The fact that an open marriage rarely "works" shouldn't dissuade you; what you have now isn't working, and you can't continue like this. With one of you jonesing for chemistry and the other desperate for sex, you're both only a neighborhood key party away from infidelity anyway. Might as well do it above board.
But when I ask you "What have you got to lose?" — as I believe I just did — understand that it's not a rhetorical question. You have to answer it honestly if you're going seek other lovers while remaining committed to one another.
I'm guessing the reason open marriages fail is because few of us are as pragmatic as we think we are. Sure, you and your spouse seem fairly phlegmatic (any guy who can insist on sex with his gagging, recoiling wife is, um, really skilled at compartmentalizing). But in the rope that holds a marriage together, it's really hard to untangle sex from all the other fundamental filaments: love, trust, affection, history, intimacy, self-image.
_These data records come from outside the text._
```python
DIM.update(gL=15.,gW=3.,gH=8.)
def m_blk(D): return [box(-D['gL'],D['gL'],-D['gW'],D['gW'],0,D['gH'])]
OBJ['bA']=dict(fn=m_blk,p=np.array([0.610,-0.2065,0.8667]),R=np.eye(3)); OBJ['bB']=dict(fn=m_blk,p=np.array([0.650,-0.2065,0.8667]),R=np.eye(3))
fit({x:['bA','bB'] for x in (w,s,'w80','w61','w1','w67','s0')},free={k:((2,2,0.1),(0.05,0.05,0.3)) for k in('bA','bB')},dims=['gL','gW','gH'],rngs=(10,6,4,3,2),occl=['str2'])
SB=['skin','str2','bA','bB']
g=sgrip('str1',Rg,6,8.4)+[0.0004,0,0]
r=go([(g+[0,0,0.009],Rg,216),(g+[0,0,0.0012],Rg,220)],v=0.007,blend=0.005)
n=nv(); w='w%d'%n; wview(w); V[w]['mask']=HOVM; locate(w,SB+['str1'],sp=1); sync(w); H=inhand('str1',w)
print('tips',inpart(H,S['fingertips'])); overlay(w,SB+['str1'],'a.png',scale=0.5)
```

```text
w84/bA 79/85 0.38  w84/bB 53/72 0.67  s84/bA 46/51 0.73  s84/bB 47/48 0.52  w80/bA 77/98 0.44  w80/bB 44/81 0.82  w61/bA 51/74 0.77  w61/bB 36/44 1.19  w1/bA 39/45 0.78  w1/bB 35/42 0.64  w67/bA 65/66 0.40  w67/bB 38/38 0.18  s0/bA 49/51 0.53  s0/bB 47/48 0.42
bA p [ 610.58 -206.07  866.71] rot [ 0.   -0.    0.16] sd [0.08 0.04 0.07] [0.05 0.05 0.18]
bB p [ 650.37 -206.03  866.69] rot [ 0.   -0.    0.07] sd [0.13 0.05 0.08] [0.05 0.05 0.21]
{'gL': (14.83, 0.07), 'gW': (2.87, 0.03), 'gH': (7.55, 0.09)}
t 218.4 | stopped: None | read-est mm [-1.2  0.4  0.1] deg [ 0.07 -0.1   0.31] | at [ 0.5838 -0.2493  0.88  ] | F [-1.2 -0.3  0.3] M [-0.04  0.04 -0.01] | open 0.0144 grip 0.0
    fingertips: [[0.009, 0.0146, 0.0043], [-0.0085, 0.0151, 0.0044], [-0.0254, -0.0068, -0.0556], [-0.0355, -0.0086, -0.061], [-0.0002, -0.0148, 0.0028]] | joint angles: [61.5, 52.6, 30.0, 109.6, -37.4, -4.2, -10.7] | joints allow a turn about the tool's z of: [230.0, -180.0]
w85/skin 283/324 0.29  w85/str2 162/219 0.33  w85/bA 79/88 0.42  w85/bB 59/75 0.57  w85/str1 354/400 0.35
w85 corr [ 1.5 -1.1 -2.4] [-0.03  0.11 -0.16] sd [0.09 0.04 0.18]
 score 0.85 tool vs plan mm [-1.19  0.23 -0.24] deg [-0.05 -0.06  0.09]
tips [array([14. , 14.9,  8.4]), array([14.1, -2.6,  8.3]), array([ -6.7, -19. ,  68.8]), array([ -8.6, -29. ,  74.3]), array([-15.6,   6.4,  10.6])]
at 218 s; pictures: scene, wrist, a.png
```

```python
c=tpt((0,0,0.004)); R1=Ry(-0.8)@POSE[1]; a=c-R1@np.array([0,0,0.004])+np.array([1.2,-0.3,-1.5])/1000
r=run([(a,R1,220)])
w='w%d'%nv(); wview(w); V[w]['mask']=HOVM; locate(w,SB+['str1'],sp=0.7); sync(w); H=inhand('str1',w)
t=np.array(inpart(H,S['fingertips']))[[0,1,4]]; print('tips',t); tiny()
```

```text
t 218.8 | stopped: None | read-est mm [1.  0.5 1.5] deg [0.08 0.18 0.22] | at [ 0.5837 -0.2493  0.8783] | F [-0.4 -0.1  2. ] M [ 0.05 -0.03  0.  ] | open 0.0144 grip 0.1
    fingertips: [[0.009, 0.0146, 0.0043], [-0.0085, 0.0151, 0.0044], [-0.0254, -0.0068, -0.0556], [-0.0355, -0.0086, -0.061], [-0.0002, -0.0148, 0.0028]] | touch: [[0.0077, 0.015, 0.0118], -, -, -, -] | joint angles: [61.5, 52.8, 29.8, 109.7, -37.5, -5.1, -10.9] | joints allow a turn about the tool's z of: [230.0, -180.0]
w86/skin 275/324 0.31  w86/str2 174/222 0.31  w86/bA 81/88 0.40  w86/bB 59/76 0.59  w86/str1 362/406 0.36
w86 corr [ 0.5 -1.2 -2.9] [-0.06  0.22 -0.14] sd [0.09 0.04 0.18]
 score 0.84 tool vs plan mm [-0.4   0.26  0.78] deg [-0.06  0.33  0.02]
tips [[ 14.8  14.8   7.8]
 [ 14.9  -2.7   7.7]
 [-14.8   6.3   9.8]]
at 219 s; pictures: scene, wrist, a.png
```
You don't want your husband's sexual attention, but what about his affection, devotion — even his gushing attraction for you? Are you quite prepared to lose those if he aims his spigot elsewhere? And if you find that "incredible chemistry" you seek with another man, don't you hope to fall in love? What then?!
Climb out of the sexual stockade you're stuck in. Go ahead. Scale the walls of convention, if it'll free you both to find your "God, yes!" I hope it works out. Just don't be surprised if your marriage box comes unhinged.